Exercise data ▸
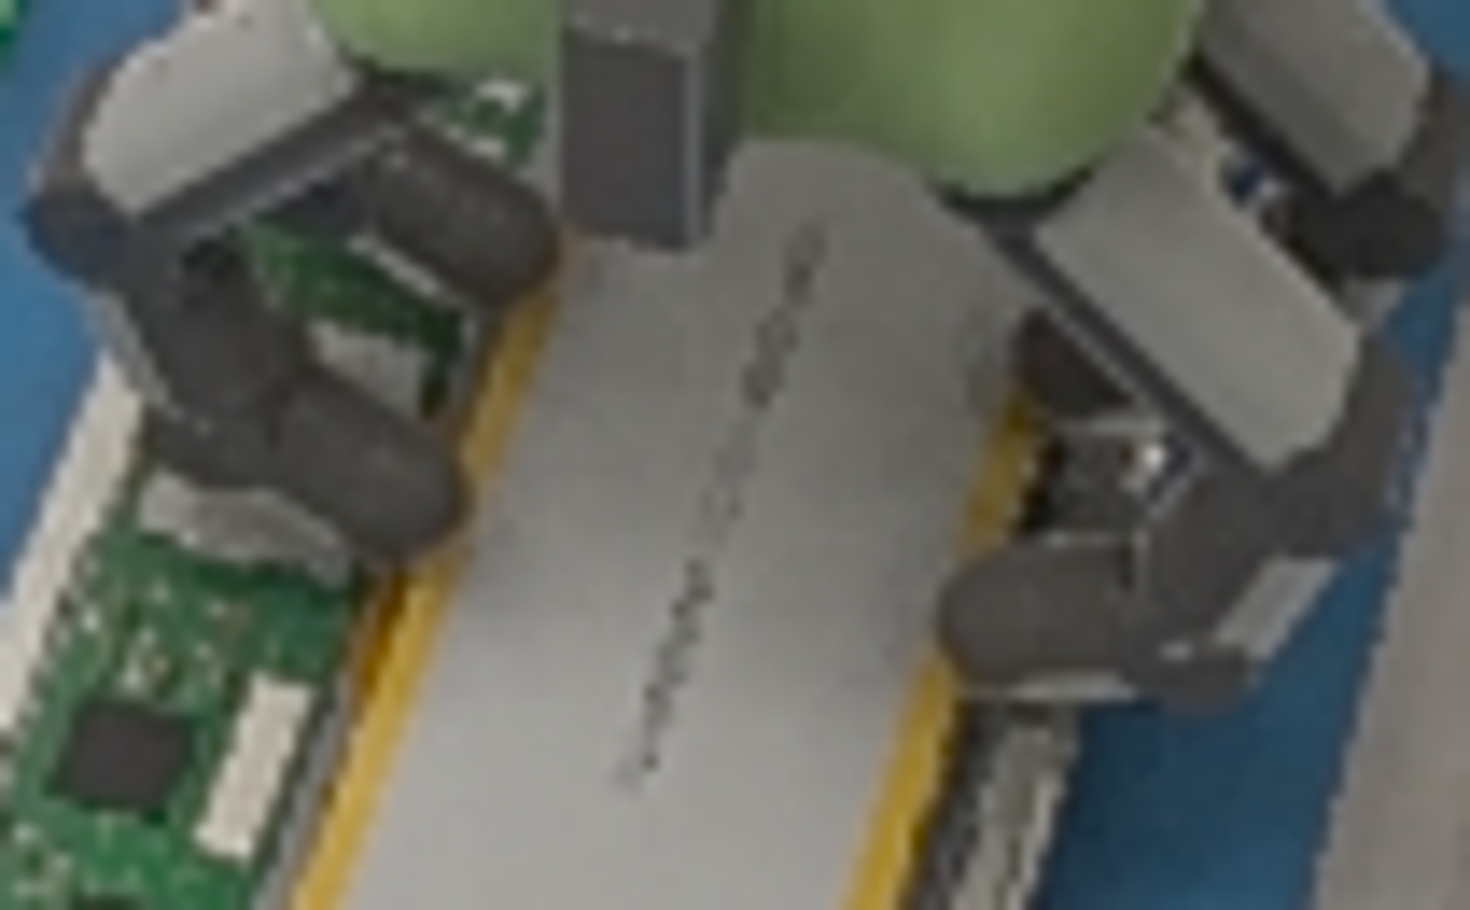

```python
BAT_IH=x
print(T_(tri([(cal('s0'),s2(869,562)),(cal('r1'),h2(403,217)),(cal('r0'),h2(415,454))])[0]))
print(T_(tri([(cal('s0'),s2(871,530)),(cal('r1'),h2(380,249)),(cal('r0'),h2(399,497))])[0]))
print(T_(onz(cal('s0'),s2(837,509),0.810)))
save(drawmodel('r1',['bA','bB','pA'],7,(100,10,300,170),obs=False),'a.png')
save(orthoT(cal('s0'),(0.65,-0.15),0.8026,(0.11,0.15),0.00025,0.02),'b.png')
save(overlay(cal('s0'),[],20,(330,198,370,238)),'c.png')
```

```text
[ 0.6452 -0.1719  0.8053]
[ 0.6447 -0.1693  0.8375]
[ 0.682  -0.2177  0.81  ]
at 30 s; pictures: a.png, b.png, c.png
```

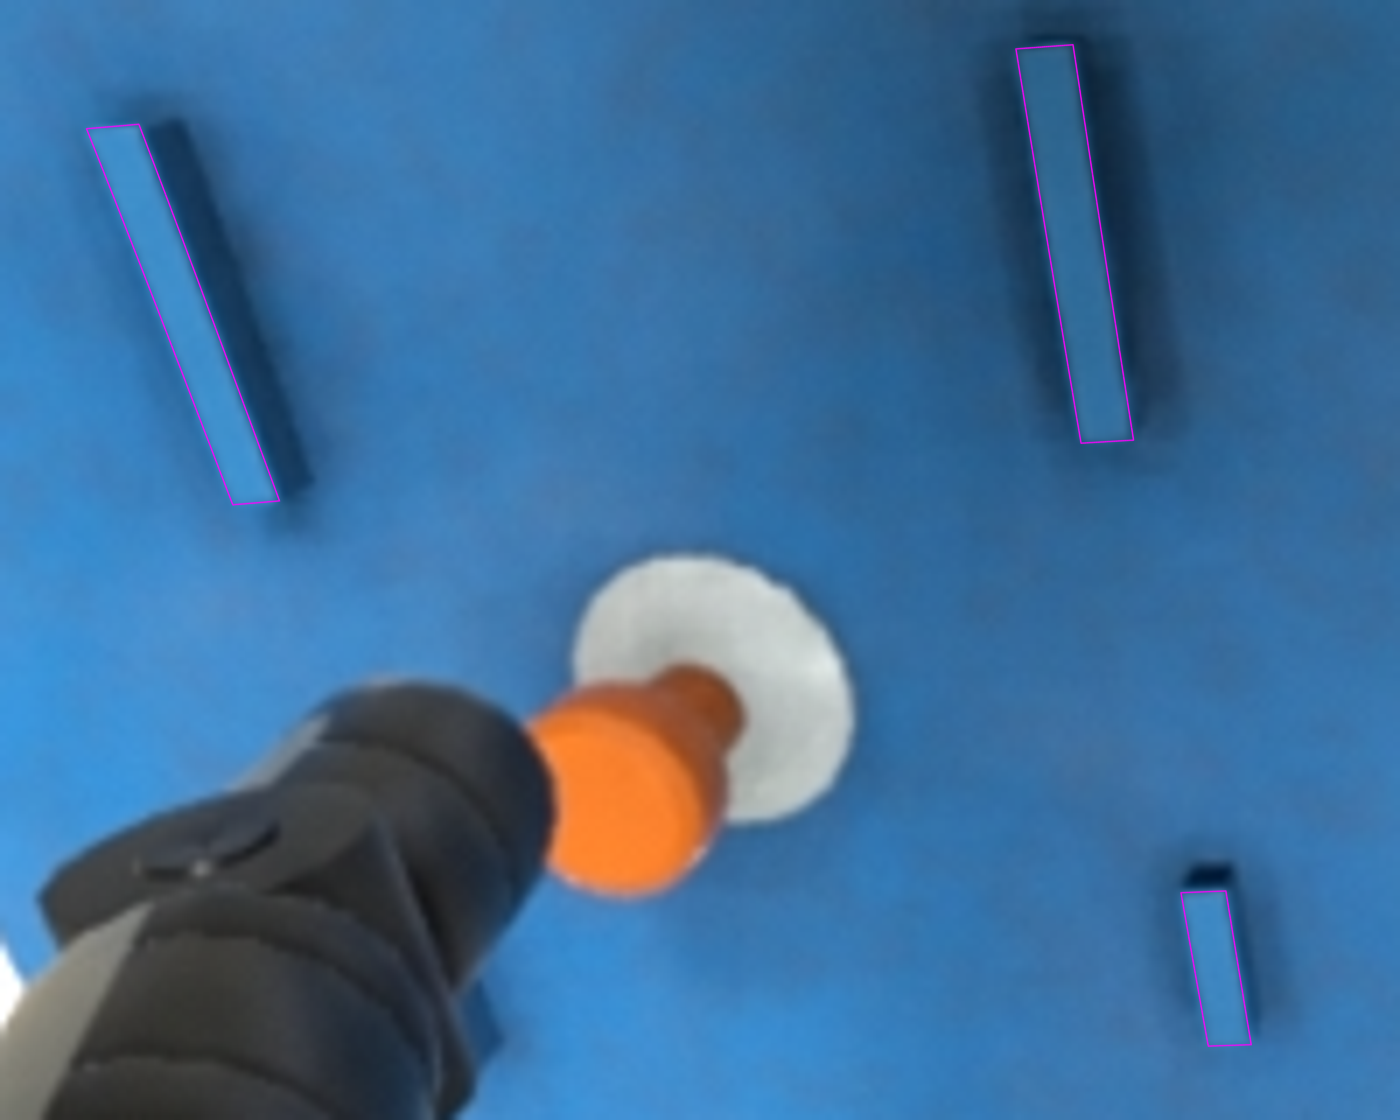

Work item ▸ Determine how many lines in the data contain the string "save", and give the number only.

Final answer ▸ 3